Das JuLe-Café ist ein Angebot des Mädchen*treff e.V. in Tübingen, dessen „Fachstelle Vielfalt“ wir mit 85.000 Euro gefördert haben. Hier haben lesbische Mädchen und junge Frauen die Möglichkeit, sich auszutauschen. Für viele von ihnen ist es der erste Kontakt in die queere Community – und eine große Hilfe auf dem Weg zur eigenen Identitätsfindung. Im Rahmen unserer LSBTI*-Themenwoche teilen vier Besucherinnen des JuLe-Cafés mit uns ihre ganz persönlichen Erfahrungen. Auf Wunsch der Autorinnen wurden die Namen in diesem Artikel geändert.

Anna (23): „Homosexualität war für mich ein Urteil, Höchststrafe sozusagen.“

Auf dem Land aufzuwachsen und zur Schule zu gehen, wenn alle um einen herum merken, dass etwas an dir anders ist, ist schwer. Auf eine katholische Mädchenrealschule zu gehen, wenn alle anderen merken, dass etwas anders an dir ist, ist noch ein kleines bisschen schwerer.

Ich wurde groß in einer Gegend, in der der Streit zwischen Angehörigen des katholischen und des evangelischen Glaubens noch immer sehr ernst genommen wird, andere Glaubensrichtungen muss man hier nicht aufzählen, die werden schlichtweg ignoriert. Alles was anders ist wird verurteilt und geächtet. In meiner Schulzeit bekam ich das besonders zu spüren. Als das Herantasten an Kosmetikprodukte, angesagte Klamotten und vor allem das andere Geschlecht begann, fühlte ich mich mehr als Außenseiterin denn je zuvor. Mit all dem konnte ich einfach nichts anfangen auch wenn ich es noch so sehr versuchte. Man musste mit der Herde laufen, um anerkannt oder zumindest mal in Ruhe gelassen zu werden.
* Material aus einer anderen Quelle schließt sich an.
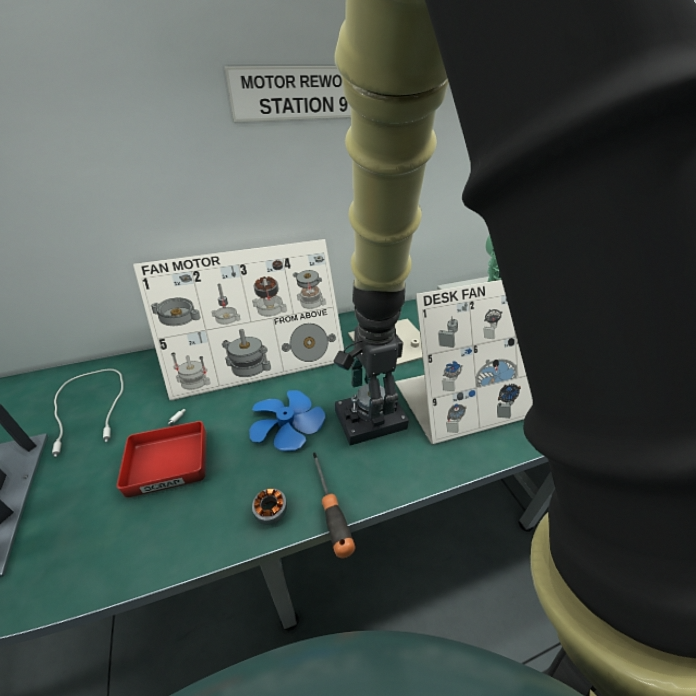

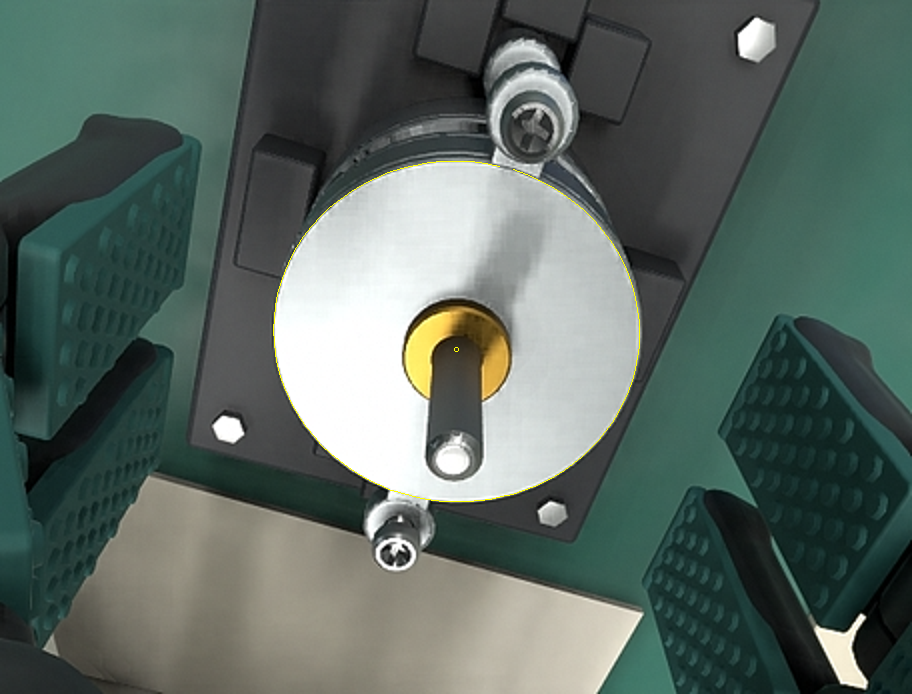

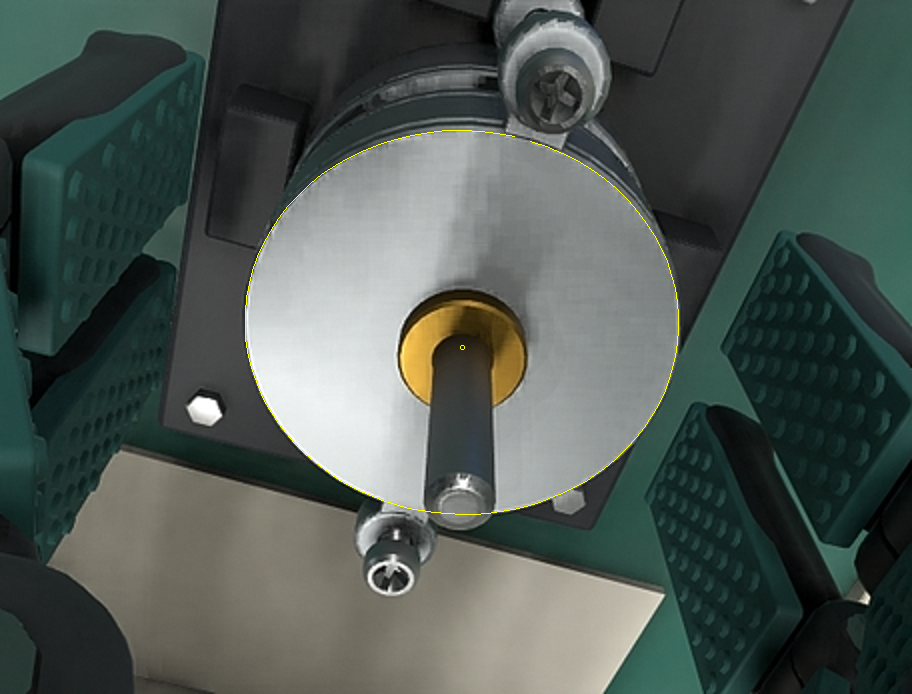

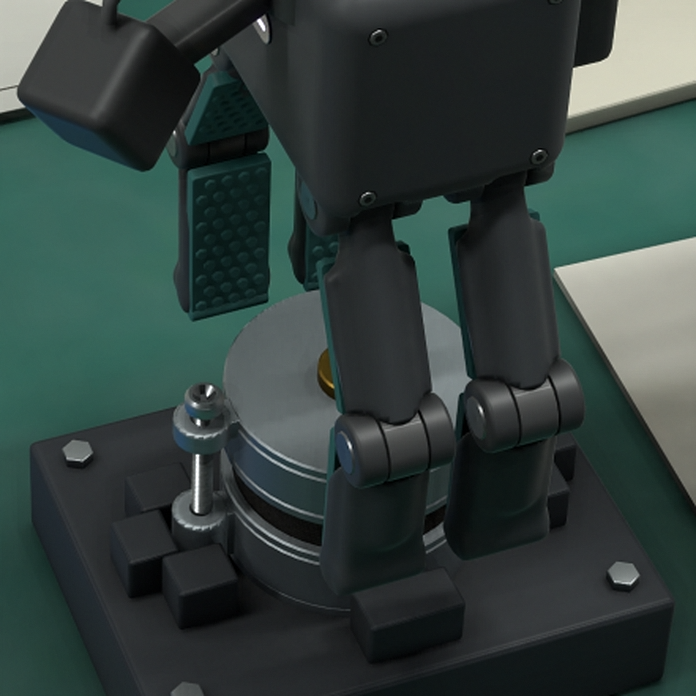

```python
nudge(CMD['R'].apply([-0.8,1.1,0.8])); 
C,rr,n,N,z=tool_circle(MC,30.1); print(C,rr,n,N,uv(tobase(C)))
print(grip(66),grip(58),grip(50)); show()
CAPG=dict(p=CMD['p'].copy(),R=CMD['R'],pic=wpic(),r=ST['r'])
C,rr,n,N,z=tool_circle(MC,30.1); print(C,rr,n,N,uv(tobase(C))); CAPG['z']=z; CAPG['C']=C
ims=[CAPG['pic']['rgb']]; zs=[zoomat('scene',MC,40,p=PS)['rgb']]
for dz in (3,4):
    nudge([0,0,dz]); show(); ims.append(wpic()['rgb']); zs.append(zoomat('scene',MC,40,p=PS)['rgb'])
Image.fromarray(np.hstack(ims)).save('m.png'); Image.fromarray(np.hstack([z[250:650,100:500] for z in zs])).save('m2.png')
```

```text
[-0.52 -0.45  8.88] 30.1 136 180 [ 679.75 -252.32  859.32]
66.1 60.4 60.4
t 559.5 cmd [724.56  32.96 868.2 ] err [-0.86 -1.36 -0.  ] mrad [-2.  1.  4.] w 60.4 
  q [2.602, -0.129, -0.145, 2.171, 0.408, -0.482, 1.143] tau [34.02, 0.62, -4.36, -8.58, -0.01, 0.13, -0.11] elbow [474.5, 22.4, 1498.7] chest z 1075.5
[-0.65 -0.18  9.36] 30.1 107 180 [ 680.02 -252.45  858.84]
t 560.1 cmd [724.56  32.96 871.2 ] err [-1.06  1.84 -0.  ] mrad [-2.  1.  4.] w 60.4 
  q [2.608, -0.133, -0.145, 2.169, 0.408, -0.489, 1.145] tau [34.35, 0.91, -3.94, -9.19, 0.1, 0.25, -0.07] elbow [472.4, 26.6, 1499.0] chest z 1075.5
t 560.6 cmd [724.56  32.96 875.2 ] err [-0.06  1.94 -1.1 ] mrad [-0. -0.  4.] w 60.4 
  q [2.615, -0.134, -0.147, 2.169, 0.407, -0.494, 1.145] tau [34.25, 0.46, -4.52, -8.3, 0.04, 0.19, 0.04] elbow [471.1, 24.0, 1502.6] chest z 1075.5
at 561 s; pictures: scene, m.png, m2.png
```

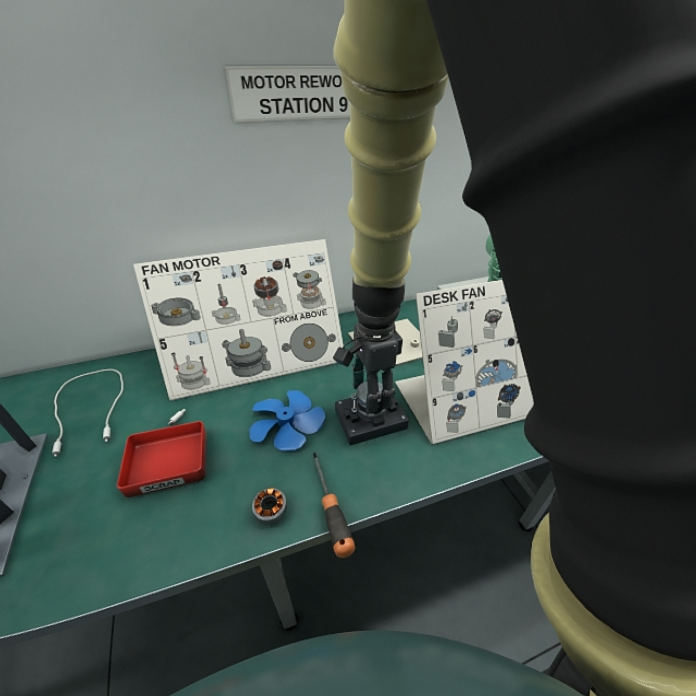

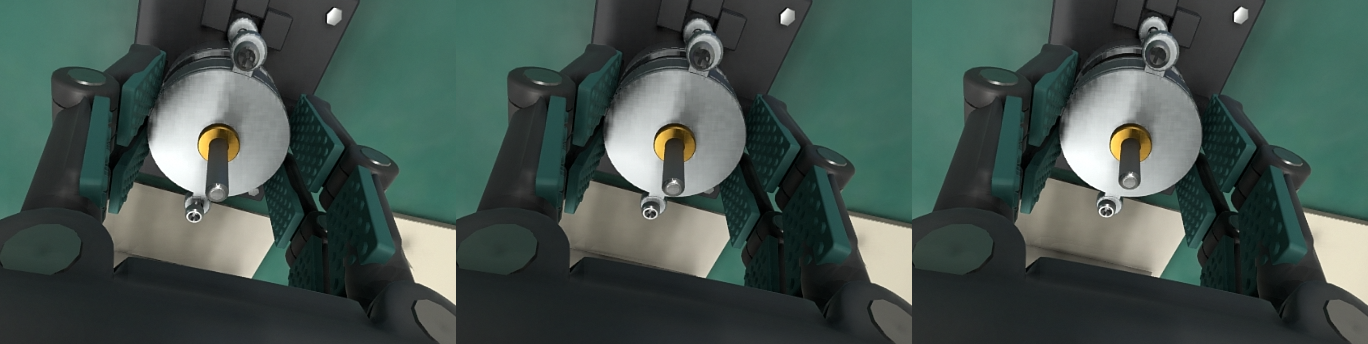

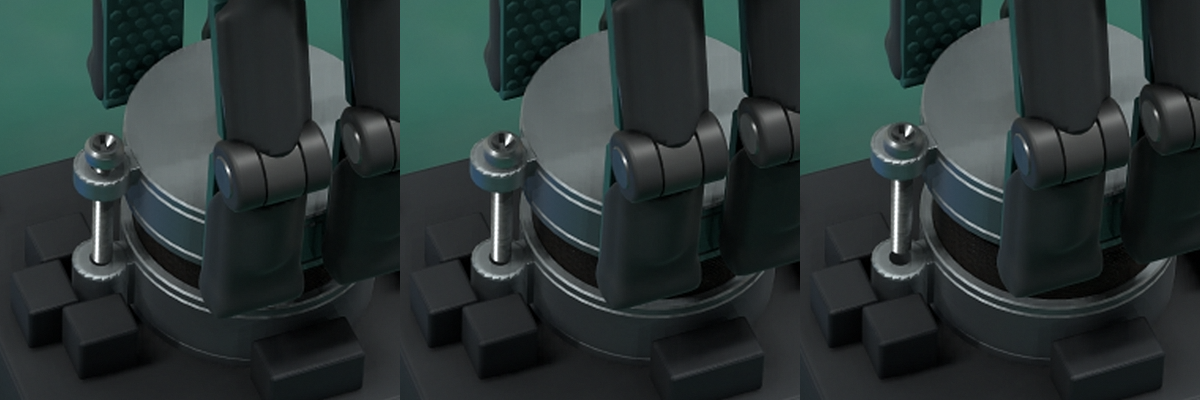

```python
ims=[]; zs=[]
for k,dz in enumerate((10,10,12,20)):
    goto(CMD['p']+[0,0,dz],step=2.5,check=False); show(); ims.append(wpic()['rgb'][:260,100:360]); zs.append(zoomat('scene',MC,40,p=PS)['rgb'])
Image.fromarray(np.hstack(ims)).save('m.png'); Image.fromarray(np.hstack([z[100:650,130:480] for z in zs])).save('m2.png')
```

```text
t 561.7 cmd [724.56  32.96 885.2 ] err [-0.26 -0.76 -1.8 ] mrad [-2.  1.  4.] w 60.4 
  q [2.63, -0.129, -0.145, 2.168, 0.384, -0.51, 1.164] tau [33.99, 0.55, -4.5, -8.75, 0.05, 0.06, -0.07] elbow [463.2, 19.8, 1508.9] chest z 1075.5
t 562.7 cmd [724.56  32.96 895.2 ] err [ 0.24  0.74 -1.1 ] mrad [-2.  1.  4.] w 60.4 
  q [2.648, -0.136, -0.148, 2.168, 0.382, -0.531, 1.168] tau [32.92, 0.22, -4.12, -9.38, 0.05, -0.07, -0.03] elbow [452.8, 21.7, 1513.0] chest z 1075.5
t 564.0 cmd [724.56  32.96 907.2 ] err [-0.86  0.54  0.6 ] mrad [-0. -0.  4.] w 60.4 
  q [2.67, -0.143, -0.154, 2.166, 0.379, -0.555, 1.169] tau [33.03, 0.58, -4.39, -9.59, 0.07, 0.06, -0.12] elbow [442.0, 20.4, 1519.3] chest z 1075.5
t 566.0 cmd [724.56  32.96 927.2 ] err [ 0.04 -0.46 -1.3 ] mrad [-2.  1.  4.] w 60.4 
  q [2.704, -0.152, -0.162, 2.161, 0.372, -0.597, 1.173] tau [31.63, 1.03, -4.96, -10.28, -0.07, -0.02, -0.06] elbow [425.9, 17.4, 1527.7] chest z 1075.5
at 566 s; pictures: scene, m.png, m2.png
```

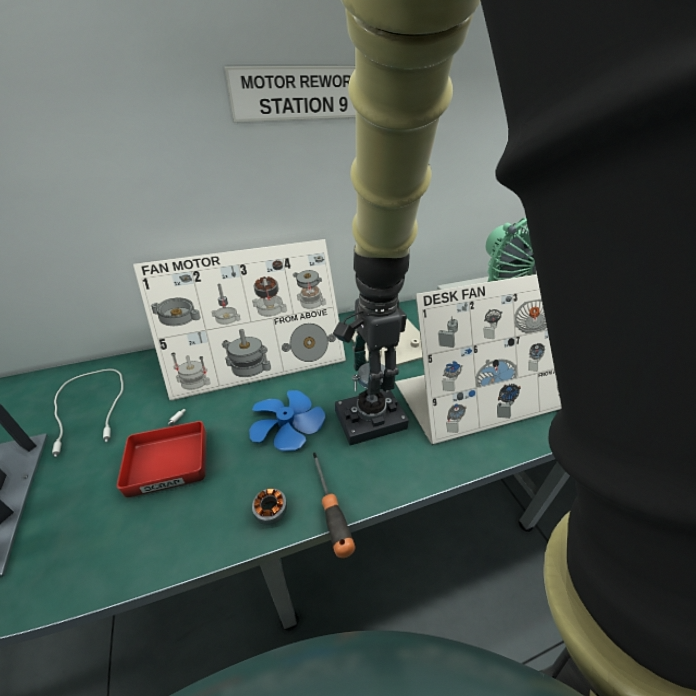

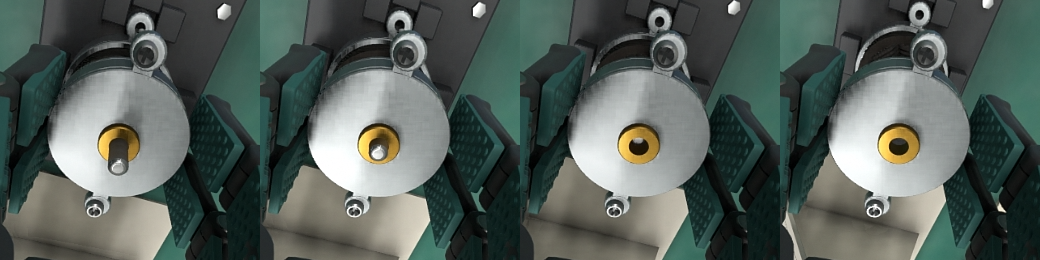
Mit 16 Jahren schloss ich die Realschule ab und wechselte auf ein sozialwissenschaftliches Gymnasium. Zwar immer noch auf dem Land, zwar immer noch mit katholischem Träger aber sehr viel… naja, sozialer. Die Hänseleien und die abwertenden Blicke hörten auf, meine Klassenkamerad*innen akzeptierten mich wie ich war, obwohl sie und auch ich noch keine Ahnung hatten, was mich wirklich von der Norm abweichen ließ. Bis 18 hatte ich so gut wie keine Kontakte zum männlichen Geschlecht und so kamen mir in immer enger werdenden Abständen Gedanken zu meiner Sexualität. ‚Wie hoch ist denn schon die Wahrscheinlichkeit, dass es genau dich trifft?‘ waren die üblichen Überlegungen der Zeit. Homosexualität war für mich ein Urteil, Höchststrafe sozusagen. Warum musste es genau mich treffen, ich hatte doch niemanden je etwas getan. Wie hätte ich es auch akzeptieren können, wenn der Großteil meiner Umwelt diese ‚Neigungen‘ verurteilte und durchweg negativ konnotierte. Ich hatte auch keine Vorbilder, es war ja niemand queer in meiner Umgebung, auf dem Land gab es  sowas einfach nicht und was queer überhaupt bedeutet wissen da heute noch die meisten nicht.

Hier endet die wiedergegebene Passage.